One of the first attractions I had towards the Catholic Church were the many Anglicans I met that were in the Anglican Church because of the Catholic Church’s stance on abortion. For me abortion has always been a simple matter, man and woman, in cooperation with God, conceived a child. To take this life is wrong. We as a society have taken the argument as far away from this simple fact as is possible.
Argument #1: The couple are not married, made a poor judgement that led to conception, have no means, monetarily nor mentally to raise a child. We should just abort the child and forego a life of misery for all involved.
Response: Who made us God? Can we see the future that clearly?
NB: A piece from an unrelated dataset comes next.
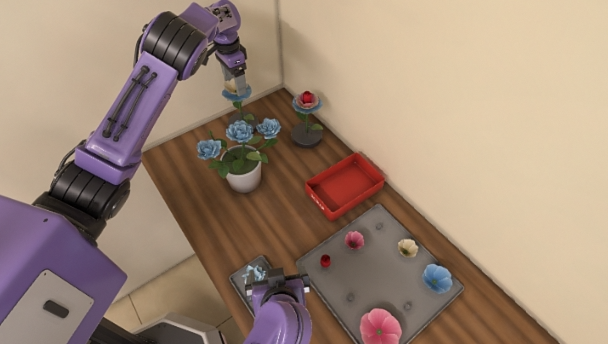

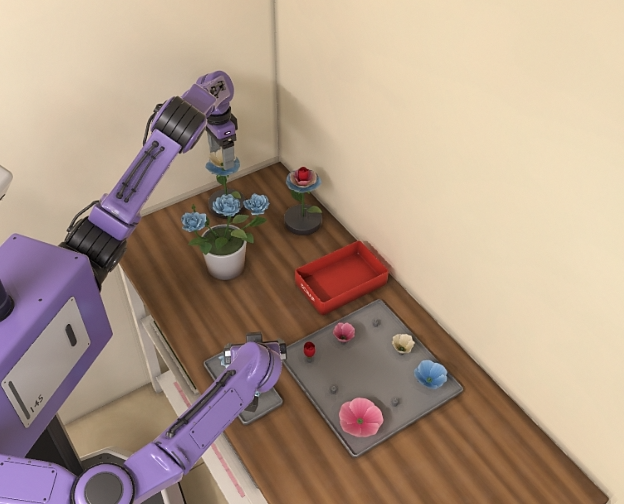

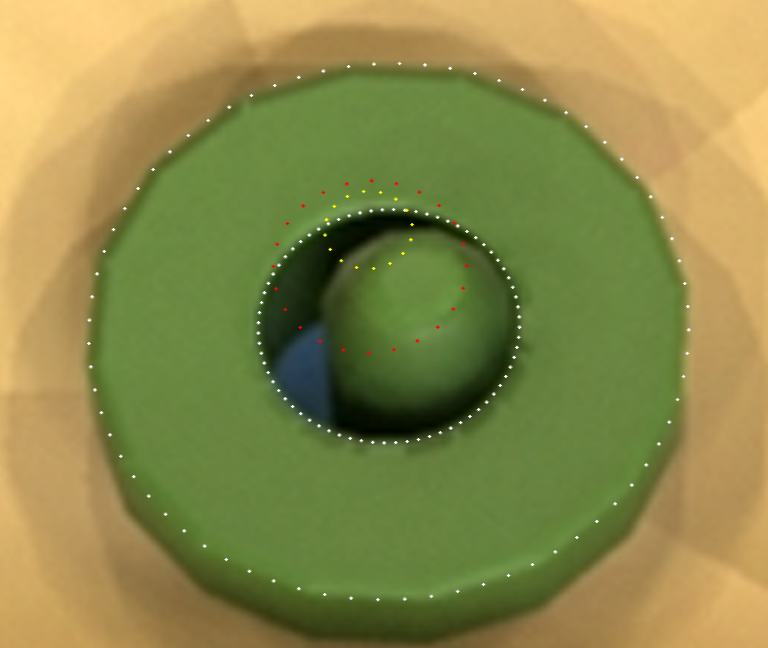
I cannot deny we have statistics that clearly forecast a chance conception ending in poverty and a broken family, but is that the fault of the couple or the society that refused to provide the structures by which they could succeed? The Church does provide excellent adoption counseling, helping mom to a happy family that is desperate for a child. But we need to do more. Every parish should have a free day care for those in need, letting mom and dad work or finish school. Will mom grow up with everyone knowing she was pregnant without being married, yes, but please, this is hardly a scarlet letter in todays society.
Argument #2: It is a woman’s choice what is done with her body.
Response: I totally agree, choose not to have intercourse, as once the deed is done and the life in conceived, your body is no longer private, there are two where there was one. What about the child? How can one person make a life or death decision for another? If my mom “chose” to shoot me dead after I threw the football that knocked over her favorite piece of art when I was 8 years old, would the police simply discard my body and bid mom a good day? I think not! But of course this argument goes further, debate is made on whether the child in the womb is alive or simply a mass of tissue. The bible does not remain silent here.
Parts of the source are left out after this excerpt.